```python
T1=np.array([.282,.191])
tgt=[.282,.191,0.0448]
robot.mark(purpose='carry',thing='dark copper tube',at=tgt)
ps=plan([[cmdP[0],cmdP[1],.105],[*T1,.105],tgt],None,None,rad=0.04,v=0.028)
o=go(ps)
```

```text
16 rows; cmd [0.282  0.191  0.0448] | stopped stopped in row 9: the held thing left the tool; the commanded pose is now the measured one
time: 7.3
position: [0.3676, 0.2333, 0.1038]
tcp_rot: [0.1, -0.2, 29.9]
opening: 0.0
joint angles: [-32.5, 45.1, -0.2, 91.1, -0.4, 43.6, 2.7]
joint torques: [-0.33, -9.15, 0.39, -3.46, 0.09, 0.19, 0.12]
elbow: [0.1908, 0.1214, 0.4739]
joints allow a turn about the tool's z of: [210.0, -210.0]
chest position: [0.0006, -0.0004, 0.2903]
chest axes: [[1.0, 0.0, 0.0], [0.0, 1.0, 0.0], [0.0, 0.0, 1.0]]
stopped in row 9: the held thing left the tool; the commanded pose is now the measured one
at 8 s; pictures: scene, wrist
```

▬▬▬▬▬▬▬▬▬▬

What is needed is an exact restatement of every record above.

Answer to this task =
```python
T1=np.array([.282,.191])
tgt=[.282,.191,0.0448]
robot.mark(purpose='carry',thing='dark copper tube',at=tgt)
ps=plan([[cmdP[0],cmdP[1],.105],[*T1,.105],tgt],None,None,rad=0.04,v=0.028)
o=go(ps)
```

```text
16 rows; cmd [0.282  0.191  0.0448] | stopped stopped in row 9: the held thing left the tool; the commanded pose is now the measured one
time: 7.3
position: [0.3676, 0.2333, 0.1038]
tcp_rot: [0.1, -0.2, 29.9]
opening: 0.0
joint angles: [-32.5, 45.1, -0.2, 91.1, -0.4, 43.6, 2.7]
joint torques: [-0.33, -9.15, 0.39, -3.46, 0.09, 0.19, 0.12]
elbow: [0.1908, 0.1214, 0.4739]
joints allow a turn about the tool's z of: [210.0, -210.0]
chest position: [0.0006, -0.0004, 0.2903]
chest axes: [[1.0, 0.0, 0.0], [0.0, 1.0, 0.0], [0.0, 0.0, 1.0]]
stopped in row 9: the held thing left the tool; the commanded pose is now the measured one
at 8 s; pictures: scene, wrist
```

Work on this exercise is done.